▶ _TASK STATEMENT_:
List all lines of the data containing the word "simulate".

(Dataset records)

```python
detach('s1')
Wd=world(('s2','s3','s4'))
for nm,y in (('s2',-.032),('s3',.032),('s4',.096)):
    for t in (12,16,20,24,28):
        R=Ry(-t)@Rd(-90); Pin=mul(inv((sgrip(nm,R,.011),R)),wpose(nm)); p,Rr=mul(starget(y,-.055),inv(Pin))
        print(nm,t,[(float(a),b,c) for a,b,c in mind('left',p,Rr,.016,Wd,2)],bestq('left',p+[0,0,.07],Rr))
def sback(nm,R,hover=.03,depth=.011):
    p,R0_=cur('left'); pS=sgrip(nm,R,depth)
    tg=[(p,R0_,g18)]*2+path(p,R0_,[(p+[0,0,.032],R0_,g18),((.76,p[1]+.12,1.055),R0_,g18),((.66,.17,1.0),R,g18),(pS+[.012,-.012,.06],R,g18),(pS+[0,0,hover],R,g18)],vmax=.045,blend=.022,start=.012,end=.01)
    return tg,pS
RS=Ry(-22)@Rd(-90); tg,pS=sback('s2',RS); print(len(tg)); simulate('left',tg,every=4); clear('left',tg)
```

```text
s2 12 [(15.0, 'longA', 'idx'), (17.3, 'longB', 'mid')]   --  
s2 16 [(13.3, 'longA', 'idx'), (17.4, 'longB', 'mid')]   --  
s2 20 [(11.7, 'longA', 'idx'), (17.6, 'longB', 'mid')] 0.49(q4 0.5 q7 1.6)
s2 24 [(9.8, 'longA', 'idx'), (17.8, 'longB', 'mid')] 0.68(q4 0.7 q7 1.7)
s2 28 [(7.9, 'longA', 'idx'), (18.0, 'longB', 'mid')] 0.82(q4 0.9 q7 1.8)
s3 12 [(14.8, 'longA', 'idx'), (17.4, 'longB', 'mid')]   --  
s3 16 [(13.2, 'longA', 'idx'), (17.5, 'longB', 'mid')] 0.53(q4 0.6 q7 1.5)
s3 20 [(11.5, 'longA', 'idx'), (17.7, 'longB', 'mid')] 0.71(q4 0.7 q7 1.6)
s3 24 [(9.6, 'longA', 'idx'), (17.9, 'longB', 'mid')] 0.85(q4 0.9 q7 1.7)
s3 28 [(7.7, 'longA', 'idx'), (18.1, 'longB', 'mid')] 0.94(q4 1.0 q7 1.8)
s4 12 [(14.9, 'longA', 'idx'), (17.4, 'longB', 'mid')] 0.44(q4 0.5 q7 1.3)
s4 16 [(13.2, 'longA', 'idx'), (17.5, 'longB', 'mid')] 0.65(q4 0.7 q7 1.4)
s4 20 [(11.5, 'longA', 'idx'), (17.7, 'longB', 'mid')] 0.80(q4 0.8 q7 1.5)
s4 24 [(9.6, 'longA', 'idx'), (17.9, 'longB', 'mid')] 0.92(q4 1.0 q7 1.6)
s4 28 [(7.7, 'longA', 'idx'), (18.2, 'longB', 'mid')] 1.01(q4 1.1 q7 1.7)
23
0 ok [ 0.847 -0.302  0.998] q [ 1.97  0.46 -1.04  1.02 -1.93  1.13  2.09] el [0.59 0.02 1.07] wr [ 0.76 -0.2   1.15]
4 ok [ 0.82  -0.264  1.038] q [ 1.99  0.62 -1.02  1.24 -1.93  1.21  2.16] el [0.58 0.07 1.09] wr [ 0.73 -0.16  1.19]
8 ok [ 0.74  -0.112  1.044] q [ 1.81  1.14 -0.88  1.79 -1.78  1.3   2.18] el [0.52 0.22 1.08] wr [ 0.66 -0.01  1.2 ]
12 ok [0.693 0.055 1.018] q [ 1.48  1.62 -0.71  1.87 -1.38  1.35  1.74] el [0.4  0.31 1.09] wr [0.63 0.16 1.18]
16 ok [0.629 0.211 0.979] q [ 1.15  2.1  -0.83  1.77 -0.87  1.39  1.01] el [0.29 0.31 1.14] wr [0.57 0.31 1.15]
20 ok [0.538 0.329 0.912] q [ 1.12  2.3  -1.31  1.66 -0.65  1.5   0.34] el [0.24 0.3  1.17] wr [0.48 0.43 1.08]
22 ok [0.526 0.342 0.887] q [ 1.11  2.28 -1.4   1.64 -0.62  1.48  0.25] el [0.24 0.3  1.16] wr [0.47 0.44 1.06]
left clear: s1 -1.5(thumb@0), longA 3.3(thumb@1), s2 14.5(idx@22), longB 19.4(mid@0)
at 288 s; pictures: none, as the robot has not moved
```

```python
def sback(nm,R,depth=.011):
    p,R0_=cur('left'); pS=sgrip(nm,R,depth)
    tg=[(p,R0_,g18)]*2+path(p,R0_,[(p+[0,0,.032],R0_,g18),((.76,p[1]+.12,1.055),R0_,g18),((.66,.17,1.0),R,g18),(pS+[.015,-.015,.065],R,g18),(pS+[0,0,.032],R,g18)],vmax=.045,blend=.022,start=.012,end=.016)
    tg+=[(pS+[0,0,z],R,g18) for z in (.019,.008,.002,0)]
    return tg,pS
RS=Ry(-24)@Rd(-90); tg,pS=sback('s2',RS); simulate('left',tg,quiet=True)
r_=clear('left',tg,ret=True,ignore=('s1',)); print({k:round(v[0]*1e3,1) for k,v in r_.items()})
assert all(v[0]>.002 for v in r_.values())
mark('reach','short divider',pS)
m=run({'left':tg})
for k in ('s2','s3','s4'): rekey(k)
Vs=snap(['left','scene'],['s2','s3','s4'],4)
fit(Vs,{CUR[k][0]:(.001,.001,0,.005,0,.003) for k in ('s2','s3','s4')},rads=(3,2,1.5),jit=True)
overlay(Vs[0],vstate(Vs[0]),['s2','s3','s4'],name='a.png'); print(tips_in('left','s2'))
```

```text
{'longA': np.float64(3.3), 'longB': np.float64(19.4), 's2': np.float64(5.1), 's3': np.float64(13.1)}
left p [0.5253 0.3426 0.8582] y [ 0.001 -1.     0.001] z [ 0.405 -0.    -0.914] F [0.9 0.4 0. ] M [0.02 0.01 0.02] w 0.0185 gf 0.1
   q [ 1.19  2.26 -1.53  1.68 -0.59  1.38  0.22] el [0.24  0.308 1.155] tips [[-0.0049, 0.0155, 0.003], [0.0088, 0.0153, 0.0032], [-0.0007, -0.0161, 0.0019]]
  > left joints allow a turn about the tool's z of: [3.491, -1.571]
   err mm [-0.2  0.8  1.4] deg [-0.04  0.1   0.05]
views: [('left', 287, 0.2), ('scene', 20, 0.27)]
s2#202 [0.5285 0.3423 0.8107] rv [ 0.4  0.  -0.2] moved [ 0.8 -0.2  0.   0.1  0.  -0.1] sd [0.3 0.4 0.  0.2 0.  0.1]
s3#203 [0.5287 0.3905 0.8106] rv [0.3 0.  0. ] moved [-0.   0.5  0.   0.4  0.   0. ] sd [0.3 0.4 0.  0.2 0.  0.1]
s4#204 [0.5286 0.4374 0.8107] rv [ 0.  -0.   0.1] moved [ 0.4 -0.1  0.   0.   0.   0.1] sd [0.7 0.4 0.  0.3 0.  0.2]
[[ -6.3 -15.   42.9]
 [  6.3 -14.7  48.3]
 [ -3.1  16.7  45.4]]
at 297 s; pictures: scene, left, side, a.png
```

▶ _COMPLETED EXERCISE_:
RS=Ry(-22)@Rd(-90); tg,pS=sback('s2',RS); print(len(tg)); simulate('left',tg,every=4); clear('left',tg)
RS=Ry(-24)@Rd(-90); tg,pS=sback('s2',RS); simulate('left',tg,quiet=True)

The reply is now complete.